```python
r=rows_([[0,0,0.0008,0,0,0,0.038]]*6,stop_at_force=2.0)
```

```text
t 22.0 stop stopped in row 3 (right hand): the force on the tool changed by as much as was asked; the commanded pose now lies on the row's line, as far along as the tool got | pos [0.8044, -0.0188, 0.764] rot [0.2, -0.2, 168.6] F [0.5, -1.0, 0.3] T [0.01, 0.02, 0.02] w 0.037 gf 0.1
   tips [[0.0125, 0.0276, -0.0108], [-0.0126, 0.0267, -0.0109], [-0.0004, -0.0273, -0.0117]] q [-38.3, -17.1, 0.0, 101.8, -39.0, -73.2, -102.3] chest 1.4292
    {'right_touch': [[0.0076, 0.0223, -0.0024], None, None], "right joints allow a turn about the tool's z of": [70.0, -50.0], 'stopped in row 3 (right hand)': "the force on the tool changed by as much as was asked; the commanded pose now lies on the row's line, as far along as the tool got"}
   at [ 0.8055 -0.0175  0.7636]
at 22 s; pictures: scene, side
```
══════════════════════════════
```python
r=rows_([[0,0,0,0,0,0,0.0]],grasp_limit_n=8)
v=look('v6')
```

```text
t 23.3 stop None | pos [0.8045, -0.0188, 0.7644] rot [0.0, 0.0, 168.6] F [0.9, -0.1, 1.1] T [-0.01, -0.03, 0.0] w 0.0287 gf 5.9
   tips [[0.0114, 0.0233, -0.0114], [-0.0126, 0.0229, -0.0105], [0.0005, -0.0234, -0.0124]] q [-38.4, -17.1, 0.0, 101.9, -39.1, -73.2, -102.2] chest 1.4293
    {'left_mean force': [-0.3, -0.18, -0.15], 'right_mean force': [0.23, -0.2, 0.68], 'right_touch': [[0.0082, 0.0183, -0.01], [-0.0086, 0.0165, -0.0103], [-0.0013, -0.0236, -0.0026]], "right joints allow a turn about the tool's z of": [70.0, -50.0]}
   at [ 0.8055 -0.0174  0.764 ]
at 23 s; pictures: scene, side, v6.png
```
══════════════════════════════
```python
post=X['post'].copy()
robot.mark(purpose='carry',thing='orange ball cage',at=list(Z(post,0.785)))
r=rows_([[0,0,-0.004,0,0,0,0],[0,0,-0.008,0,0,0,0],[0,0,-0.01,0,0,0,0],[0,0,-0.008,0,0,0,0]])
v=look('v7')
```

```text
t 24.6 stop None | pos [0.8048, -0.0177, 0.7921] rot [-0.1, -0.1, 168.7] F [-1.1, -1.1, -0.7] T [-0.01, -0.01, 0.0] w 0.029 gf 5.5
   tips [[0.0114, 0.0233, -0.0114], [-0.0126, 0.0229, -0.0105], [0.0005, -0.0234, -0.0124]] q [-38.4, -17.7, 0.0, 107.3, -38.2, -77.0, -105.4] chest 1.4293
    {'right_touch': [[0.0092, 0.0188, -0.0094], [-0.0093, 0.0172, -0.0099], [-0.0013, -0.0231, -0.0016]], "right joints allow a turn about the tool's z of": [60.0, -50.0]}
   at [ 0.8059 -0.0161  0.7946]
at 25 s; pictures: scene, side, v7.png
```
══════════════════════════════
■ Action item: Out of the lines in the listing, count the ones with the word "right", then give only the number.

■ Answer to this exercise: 4